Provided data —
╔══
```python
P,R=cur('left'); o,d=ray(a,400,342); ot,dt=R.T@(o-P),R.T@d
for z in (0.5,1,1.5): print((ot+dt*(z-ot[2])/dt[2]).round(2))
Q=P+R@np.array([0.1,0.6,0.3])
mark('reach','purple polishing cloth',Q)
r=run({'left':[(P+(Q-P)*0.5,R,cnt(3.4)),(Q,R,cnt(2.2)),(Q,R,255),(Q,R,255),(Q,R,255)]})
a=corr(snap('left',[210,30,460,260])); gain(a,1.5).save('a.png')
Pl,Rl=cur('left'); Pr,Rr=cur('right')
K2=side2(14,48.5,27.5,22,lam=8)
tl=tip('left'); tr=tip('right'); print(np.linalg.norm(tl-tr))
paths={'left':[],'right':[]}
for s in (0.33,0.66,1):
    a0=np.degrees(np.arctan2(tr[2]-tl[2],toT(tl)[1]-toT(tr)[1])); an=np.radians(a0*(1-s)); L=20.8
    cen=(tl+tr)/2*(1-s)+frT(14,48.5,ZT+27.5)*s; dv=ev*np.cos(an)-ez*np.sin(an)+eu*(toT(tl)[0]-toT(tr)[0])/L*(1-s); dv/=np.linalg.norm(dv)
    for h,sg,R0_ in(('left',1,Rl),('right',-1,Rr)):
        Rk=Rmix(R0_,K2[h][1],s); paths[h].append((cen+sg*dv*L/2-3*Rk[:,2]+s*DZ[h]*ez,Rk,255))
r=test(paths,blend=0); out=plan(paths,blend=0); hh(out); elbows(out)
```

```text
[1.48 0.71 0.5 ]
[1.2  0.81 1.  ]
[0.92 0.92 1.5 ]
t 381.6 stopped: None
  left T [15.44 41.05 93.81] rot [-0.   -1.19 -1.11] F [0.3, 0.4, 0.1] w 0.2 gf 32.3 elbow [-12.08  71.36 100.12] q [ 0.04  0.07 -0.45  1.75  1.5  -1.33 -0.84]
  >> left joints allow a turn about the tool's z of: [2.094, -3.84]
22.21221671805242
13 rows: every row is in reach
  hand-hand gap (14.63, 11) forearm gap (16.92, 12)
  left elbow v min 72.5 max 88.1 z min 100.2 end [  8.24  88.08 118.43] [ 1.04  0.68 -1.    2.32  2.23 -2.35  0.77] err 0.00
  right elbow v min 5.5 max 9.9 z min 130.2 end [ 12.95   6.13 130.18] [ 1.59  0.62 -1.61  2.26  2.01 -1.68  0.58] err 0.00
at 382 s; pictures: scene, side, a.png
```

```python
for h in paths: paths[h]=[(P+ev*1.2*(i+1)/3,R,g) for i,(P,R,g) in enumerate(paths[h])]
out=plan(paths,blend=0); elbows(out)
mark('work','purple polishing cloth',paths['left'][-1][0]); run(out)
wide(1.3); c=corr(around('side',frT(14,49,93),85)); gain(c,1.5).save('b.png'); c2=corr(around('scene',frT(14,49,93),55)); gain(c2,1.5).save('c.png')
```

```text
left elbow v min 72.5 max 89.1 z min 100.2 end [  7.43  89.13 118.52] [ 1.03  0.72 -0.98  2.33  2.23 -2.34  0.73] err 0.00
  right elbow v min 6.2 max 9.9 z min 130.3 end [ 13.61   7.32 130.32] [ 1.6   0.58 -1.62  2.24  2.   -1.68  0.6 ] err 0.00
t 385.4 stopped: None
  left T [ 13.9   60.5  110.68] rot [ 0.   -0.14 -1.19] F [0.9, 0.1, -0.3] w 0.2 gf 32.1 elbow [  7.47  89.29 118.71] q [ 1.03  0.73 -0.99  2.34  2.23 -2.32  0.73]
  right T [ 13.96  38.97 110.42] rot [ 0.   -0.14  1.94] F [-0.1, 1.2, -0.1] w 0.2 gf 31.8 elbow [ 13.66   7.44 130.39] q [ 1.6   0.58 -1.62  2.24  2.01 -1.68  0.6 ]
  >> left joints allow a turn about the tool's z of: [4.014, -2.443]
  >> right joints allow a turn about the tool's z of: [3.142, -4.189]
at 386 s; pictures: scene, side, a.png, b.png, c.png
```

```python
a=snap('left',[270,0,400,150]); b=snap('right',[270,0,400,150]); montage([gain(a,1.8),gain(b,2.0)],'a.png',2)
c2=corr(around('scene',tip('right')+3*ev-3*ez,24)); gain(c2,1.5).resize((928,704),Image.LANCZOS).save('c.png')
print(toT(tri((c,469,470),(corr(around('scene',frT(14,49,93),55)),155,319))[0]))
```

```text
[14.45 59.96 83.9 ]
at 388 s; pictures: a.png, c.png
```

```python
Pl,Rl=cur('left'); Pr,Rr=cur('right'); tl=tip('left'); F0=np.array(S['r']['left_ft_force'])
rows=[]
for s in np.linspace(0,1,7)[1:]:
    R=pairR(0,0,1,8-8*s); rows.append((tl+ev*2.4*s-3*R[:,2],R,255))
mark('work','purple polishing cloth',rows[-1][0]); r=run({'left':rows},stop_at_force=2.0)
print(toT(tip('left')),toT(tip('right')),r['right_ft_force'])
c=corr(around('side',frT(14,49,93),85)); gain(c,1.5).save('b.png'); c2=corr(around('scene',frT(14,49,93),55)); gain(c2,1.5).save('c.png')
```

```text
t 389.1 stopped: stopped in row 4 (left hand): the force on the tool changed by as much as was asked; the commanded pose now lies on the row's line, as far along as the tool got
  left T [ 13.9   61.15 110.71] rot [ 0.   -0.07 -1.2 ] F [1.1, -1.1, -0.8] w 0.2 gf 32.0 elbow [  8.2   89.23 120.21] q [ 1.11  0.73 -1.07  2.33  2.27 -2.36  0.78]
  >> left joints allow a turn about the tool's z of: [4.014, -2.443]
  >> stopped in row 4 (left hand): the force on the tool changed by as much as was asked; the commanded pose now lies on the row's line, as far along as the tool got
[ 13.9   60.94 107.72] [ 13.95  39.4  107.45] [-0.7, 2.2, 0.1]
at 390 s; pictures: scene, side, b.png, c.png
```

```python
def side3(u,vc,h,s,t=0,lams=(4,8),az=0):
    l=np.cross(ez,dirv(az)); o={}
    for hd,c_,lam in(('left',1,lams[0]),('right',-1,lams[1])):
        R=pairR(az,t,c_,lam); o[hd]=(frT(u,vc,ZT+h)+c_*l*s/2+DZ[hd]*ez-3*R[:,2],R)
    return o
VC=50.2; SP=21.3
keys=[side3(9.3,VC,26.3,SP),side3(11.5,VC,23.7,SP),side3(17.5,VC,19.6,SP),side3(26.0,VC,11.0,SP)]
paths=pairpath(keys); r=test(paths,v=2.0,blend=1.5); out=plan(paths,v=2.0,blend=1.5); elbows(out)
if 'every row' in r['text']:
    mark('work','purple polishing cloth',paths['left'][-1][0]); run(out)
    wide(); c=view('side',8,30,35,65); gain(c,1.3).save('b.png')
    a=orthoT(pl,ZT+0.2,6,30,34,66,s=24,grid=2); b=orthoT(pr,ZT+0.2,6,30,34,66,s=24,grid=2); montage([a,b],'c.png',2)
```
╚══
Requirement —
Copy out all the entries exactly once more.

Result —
```python
P,R=cur('left'); o,d=ray(a,400,342); ot,dt=R.T@(o-P),R.T@d
for z in (0.5,1,1.5): print((ot+dt*(z-ot[2])/dt[2]).round(2))
Q=P+R@np.array([0.1,0.6,0.3])
mark('reach','purple polishing cloth',Q)
r=run({'left':[(P+(Q-P)*0.5,R,cnt(3.4)),(Q,R,cnt(2.2)),(Q,R,255),(Q,R,255),(Q,R,255)]})
a=corr(snap('left',[210,30,460,260])); gain(a,1.5).save('a.png')
Pl,Rl=cur('left'); Pr,Rr=cur('right')
K2=side2(14,48.5,27.5,22,lam=8)
tl=tip('left'); tr=tip('right'); print(np.linalg.norm(tl-tr))
paths={'left':[],'right':[]}
for s in (0.33,0.66,1):
    a0=np.degrees(np.arctan2(tr[2]-tl[2],toT(tl)[1]-toT(tr)[1])); an=np.radians(a0*(1-s)); L=20.8
    cen=(tl+tr)/2*(1-s)+frT(14,48.5,ZT+27.5)*s; dv=ev*np.cos(an)-ez*np.sin(an)+eu*(toT(tl)[0]-toT(tr)[0])/L*(1-s); dv/=np.linalg.norm(dv)
    for h,sg,R0_ in(('left',1,Rl),('right',-1,Rr)):
        Rk=Rmix(R0_,K2[h][1],s); paths[h].append((cen+sg*dv*L/2-3*Rk[:,2]+s*DZ[h]*ez,Rk,255))
r=test(paths,blend=0); out=plan(paths,blend=0); hh(out); elbows(out)
```

```text
[1.48 0.71 0.5 ]
[1.2  0.81 1.  ]
[0.92 0.92 1.5 ]
t 381.6 stopped: None
  left T [15.44 41.05 93.81] rot [-0.   -1.19 -1.11] F [0.3, 0.4, 0.1] w 0.2 gf 32.3 elbow [-12.08  71.36 100.12] q [ 0.04  0.07 -0.45  1.75  1.5  -1.33 -0.84]
  >> left joints allow a turn about the tool's z of: [2.094, -3.84]
22.21221671805242
13 rows: every row is in reach
  hand-hand gap (14.63, 11) forearm gap (16.92, 12)
  left elbow v min 72.5 max 88.1 z min 100.2 end [  8.24  88.08 118.43] [ 1.04  0.68 -1.    2.32  2.23 -2.35  0.77] err 0.00
  right elbow v min 5.5 max 9.9 z min 130.2 end [ 12.95   6.13 130.18] [ 1.59  0.62 -1.61  2.26  2.01 -1.68  0.58] err 0.00
at 382 s; pictures: scene, side, a.png
```

```python
for h in paths: paths[h]=[(P+ev*1.2*(i+1)/3,R,g) for i,(P,R,g) in enumerate(paths[h])]
out=plan(paths,blend=0); elbows(out)
mark('work','purple polishing cloth',paths['left'][-1][0]); run(out)
wide(1.3); c=corr(around('side',frT(14,49,93),85)); gain(c,1.5).save('b.png'); c2=corr(around('scene',frT(14,49,93),55)); gain(c2,1.5).save('c.png')
```

```text
left elbow v min 72.5 max 89.1 z min 100.2 end [  7.43  89.13 118.52] [ 1.03  0.72 -0.98  2.33  2.23 -2.34  0.73] err 0.00
  right elbow v min 6.2 max 9.9 z min 130.3 end [ 13.61   7.32 130.32] [ 1.6   0.58 -1.62  2.24  2.   -1.68  0.6 ] err 0.00
t 385.4 stopped: None
  left T [ 13.9   60.5  110.68] rot [ 0.   -0.14 -1.19] F [0.9, 0.1, -0.3] w 0.2 gf 32.1 elbow [  7.47  89.29 118.71] q [ 1.03  0.73 -0.99  2.34  2.23 -2.32  0.73]
  right T [ 13.96  38.97 110.42] rot [ 0.   -0.14  1.94] F [-0.1, 1.2, -0.1] w 0.2 gf 31.8 elbow [ 13.66   7.44 130.39] q [ 1.6   0.58 -1.62  2.24  2.01 -1.68  0.6 ]
  >> left joints allow a turn about the tool's z of: [4.014, -2.443]
  >> right joints allow a turn about the tool's z of: [3.142, -4.189]
at 386 s; pictures: scene, side, a.png, b.png, c.png
```

```python
a=snap('left',[270,0,400,150]); b=snap('right',[270,0,400,150]); montage([gain(a,1.8),gain(b,2.0)],'a.png',2)
c2=corr(around('scene',tip('right')+3*ev-3*ez,24)); gain(c2,1.5).resize((928,704),Image.LANCZOS).save('c.png')
print(toT(tri((c,469,470),(corr(around('scene',frT(14,49,93),55)),155,319))[0]))
```

```text
[14.45 59.96 83.9 ]
at 388 s; pictures: a.png, c.png
```

```python
Pl,Rl=cur('left'); Pr,Rr=cur('right'); tl=tip('left'); F0=np.array(S['r']['left_ft_force'])
rows=[]
for s in np.linspace(0,1,7)[1:]:
    R=pairR(0,0,1,8-8*s); rows.append((tl+ev*2.4*s-3*R[:,2],R,255))
mark('work','purple polishing cloth',rows[-1][0]); r=run({'left':rows},stop_at_force=2.0)
print(toT(tip('left')),toT(tip('right')),r['right_ft_force'])
c=corr(around('side',frT(14,49,93),85)); gain(c,1.5).save('b.png'); c2=corr(around('scene',frT(14,49,93),55)); gain(c2,1.5).save('c.png')
```

```text
t 389.1 stopped: stopped in row 4 (left hand): the force on the tool changed by as much as was asked; the commanded pose now lies on the row's line, as far along as the tool got
  left T [ 13.9   61.15 110.71] rot [ 0.   -0.07 -1.2 ] F [1.1, -1.1, -0.8] w 0.2 gf 32.0 elbow [  8.2   89.23 120.21] q [ 1.11  0.73 -1.07  2.33  2.27 -2.36  0.78]
  >> left joints allow a turn about the tool's z of: [4.014, -2.443]
  >> stopped in row 4 (left hand): the force on the tool changed by as much as was asked; the commanded pose now lies on the row's line, as far along as the tool got
[ 13.9   60.94 107.72] [ 13.95  39.4  107.45] [-0.7, 2.2, 0.1]
at 390 s; pictures: scene, side, b.png, c.png
```

```python
def side3(u,vc,h,s,t=0,lams=(4,8),az=0):
    l=np.cross(ez,dirv(az)); o={}
    for hd,c_,lam in(('left',1,lams[0]),('right',-1,lams[1])):
        R=pairR(az,t,c_,lam); o[hd]=(frT(u,vc,ZT+h)+c_*l*s/2+DZ[hd]*ez-3*R[:,2],R)
    return o
VC=50.2; SP=21.3
keys=[side3(9.3,VC,26.3,SP),side3(11.5,VC,23.7,SP),side3(17.5,VC,19.6,SP),side3(26.0,VC,11.0,SP)]
paths=pairpath(keys); r=test(paths,v=2.0,blend=1.5); out=plan(paths,v=2.0,blend=1.5); elbows(out)
if 'every row' in r['text']:
    mark('work','purple polishing cloth',paths['left'][-1][0]); run(out)
    wide(); c=view('side',8,30,35,65); gain(c,1.3).save('b.png')
    a=orthoT(pl,ZT+0.2,6,30,34,66,s=24,grid=2); b=orthoT(pr,ZT+0.2,6,30,34,66,s=24,grid=2); montage([a,b],'c.png',2)
```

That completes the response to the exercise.